EDITORIAL

The silver lining in a dark immigration vote

Editorial board
The Republic | azcentral.com
Immigrants prepare to be unshackled and set free from the Adelanto Detention Facility in 2013.

A sliver of a silver lining poked out from the U.S. House's anti-immigration-reform vote Wednesday.

The GOP majority approved an appropriations bill for the Department of Homeland Security that denies any funding for President Barack Obama's executive actions on immigration. That includes the Deferred Action for Childhood Arrivals of 2012 and last year's action protecting another 4 million people from deportation.

Republicans insisted this wasn't about immigration but about Obama's overreach. No one's buying that. This was about immigration.

5 tenets of true immigration reform:

It's a temper tantrum executed from the safety of knowing the bill will never become law. There may not be 51 votes in the Senate, and there certainly aren't the 60 votes necessary to stop a filibuster.

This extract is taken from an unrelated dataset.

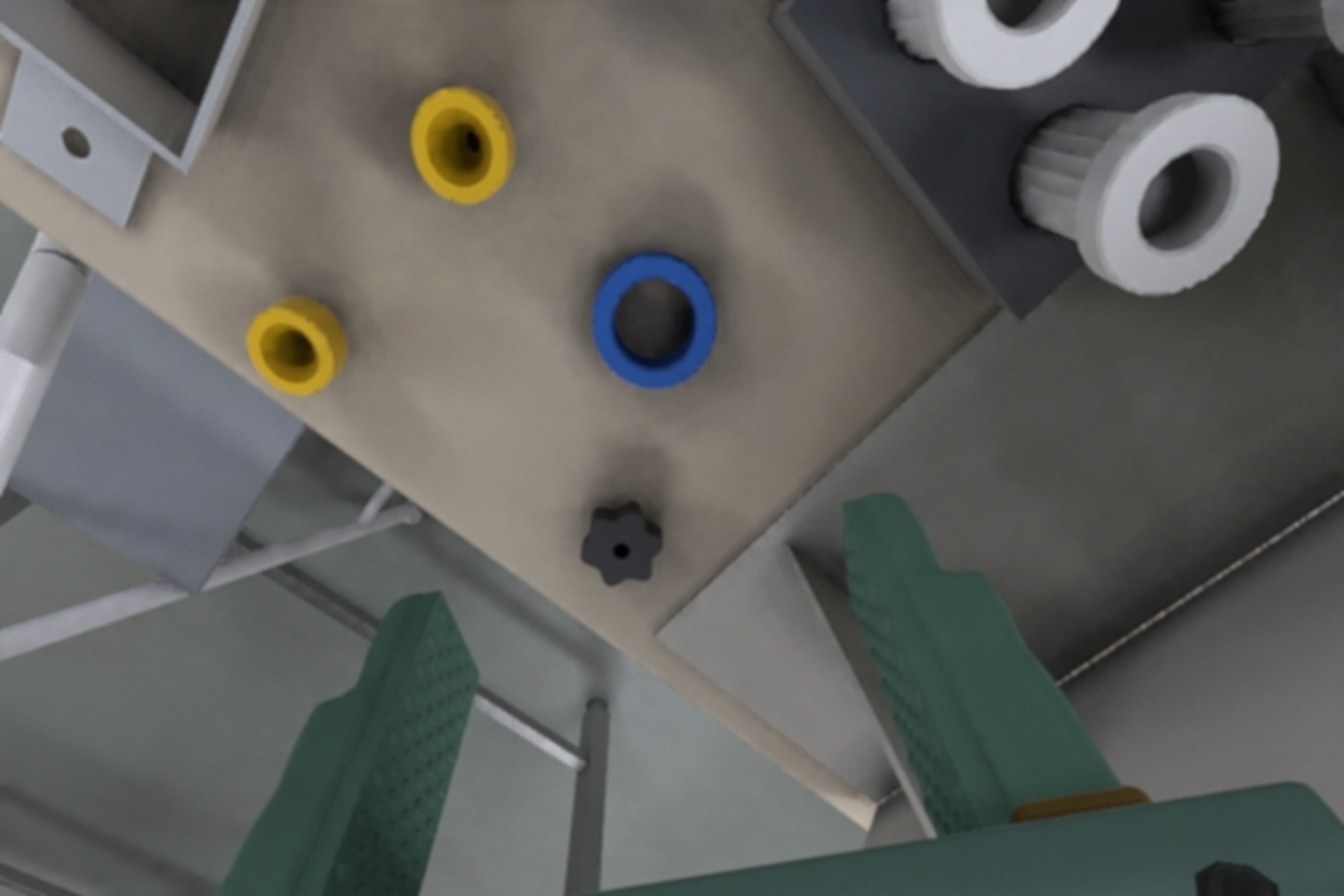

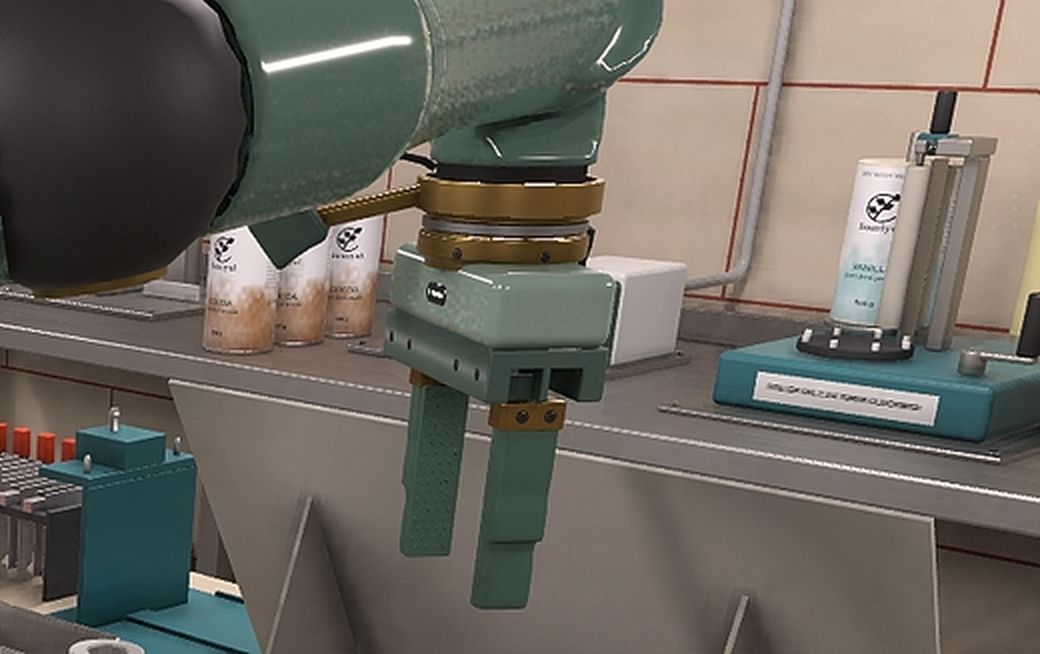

But that's not the silver lining.

The good news in Wednesday's action came in a vote on the amendment to deny funding for Obama's "dreamer"-lite program. More than two dozen Republicans peeled away to vote no, including freshman Rep. Martha McSally of Tucson. Five more votes and the amendment would have failed.

That's the first official indication of how much support immigration reform may have in the House. These 26 Republicans couldn't bring themselves to lash out at Obama by voting against dreamers, the most sympathetic figures in immigration. That is a sign that positive reform could be achievable.

It's still a long-shot. Obama's executive actions muddied the waters, and the anti-reform hardliners remain the loudest voices in the House. The have powerful allies in the Senate.

But if these moderates can exert themselves and build their ranks, real reform might have a chance.

It might not have the path to citizenship that the Senate bill of 2013 contained. Still, the country would be better off with a bill that modernized immigration law, created guest worker programs, enforced expired visas and brought 11 million to 12 million people out of the shadows with some sort of legal status.

Republicans could defuse a potent issue for Democrats in the 2016 elections and beyond. Business would have the stability of an assured supply of low- and high-skill labor. Law enforcement could turn its attention to dangerous criminals.

And millions of people, with an ever-present threat of deportation removed from their lives, could become even more productive participants in the American economy.

Will it happen? It's a long-shot. But those 26 "no" votes keep the spark alive.